The White House War on Semantics
See no evil, hear no evil, speak no evil.
Eric Schultz opened up a can of worms when answering a question from ABC’s Jonathan Karl at Wednesday’s White House press briefing. Schultz, the White House deputy press secretary, gave a meandering answer on Jordan’s willingness to trade a convicted terrorist to ISIL for one of its captured pilots, noting that the United States doesn’t pay ransom to or negotiate with terrorists. Except when Barack Obama wants to.
Karl then asked, “[Y]ou say the United States government does not give in to demands [and] does not pay ransom. But how is what the Jordanians are talking about doing any different than what the United States did to get the release of [Bowe] Bergdahl – the releasing prisoners held at Guantanamo Bay to the Taliban, which is clearly a terrorist organization?”
Schultz stammered, “As you know, this was highly discussed at the time. And prisoner swaps are a traditional, end-of-conflict interaction that happens. As the war in Afghanistan wound down, we felt like it was the appropriate thing to do. The president’s bedrock commitment as commander in chief is to leave no man or woman behind.” (Ambassador Christopher Stevens, Glen Doherty, Sean Smith and Ty Woods were unavailable for comment.)
Pressed for clarification, Schultz added, “I’d also point out that the Taliban is an armed insurgency; ISIL is a terrorist group. So we don’t make concessions to terrorist groups.”
The Taliban must be wondering what it has to do to earn the “terrorist” label. Apparently, the massacre of more than 130 school children in Pakistan last month wasn’t enough to impress the Obama administration. Nor was the Taliban’s role in killing three American contractors in Kabul this week.
Did we mention that one of the Taliban Five is seeking to return to the battlefield?
Leaving aside the legal questions about the five-for-one swap for a deserter, few believe Schultz’s hair-splitting contrast between the Taliban and ISIL. And, by the way, it’s no mean feat for ISIL to be promoted from the junior varsity to a terrorist group with whom we’re not willing to negotiate – yet.

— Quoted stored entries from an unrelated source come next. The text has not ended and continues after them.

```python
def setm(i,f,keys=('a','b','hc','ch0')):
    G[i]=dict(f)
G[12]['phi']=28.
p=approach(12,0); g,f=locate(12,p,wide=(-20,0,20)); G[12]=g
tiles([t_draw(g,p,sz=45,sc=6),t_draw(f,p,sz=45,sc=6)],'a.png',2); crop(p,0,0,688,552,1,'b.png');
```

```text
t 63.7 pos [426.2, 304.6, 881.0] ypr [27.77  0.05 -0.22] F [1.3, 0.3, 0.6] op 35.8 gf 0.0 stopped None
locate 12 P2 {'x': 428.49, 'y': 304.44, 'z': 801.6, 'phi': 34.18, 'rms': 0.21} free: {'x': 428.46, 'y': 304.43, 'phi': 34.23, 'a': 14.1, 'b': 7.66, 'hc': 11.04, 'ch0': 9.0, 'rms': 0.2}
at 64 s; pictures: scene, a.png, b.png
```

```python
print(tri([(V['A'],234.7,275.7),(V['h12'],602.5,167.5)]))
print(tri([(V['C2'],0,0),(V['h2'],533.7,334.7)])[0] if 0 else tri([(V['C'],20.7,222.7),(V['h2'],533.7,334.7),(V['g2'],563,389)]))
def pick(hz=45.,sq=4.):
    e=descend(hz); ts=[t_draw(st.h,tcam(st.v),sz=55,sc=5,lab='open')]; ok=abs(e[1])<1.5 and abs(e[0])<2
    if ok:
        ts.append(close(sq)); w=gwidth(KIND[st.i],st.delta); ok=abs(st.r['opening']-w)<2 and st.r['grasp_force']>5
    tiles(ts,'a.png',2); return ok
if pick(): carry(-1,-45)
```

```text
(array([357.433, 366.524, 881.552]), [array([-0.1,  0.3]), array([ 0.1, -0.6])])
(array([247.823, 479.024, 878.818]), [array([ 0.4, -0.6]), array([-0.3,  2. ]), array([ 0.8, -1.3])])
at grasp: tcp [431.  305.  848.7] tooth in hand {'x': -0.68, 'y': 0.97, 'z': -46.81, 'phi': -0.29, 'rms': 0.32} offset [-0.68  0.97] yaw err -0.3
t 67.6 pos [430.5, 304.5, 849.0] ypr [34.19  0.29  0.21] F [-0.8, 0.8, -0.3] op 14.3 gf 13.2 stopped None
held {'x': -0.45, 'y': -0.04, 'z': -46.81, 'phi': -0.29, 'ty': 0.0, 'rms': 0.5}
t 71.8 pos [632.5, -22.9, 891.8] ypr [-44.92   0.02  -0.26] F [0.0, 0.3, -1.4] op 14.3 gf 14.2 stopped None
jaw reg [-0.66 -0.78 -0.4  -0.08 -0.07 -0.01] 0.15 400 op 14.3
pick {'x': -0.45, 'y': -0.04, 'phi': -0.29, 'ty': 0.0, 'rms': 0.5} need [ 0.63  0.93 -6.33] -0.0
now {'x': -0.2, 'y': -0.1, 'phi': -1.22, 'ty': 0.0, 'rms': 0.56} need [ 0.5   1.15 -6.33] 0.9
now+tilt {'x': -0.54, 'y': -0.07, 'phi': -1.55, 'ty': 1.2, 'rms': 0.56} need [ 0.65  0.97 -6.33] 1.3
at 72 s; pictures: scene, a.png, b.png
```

When Schultz’s boss, Press Secretary Josh Earnest, tried to clarify the remarks, they became even muddier. It was the groups’ scope of effort, explained Earnest, because “the Taliban’s objectives are focused specifically on Afghanistan” while ISIL and al-Qaida have a much larger agenda. That’s small consolation for the American families who lost loved ones fighting the Taliban’s terrorist regime in Afghanistan, particularly as Obama negotiates his foolish withdrawal from that country. The assertion also contradicts the Treasury Department’s consideration of the Taliban as terrorists for the purpose of economic sanctions.
In either case, we’d venture to guess that soon the Taliban will make peace with and provide safe haven for their ISIL brethren, regardless of what the White House press office wants to call it.
The problem with Obama’s foreign policy is that everything is a domestic political calculation. And, therefore, the fruit of Obama’s meandering foreign policy is quite rotten.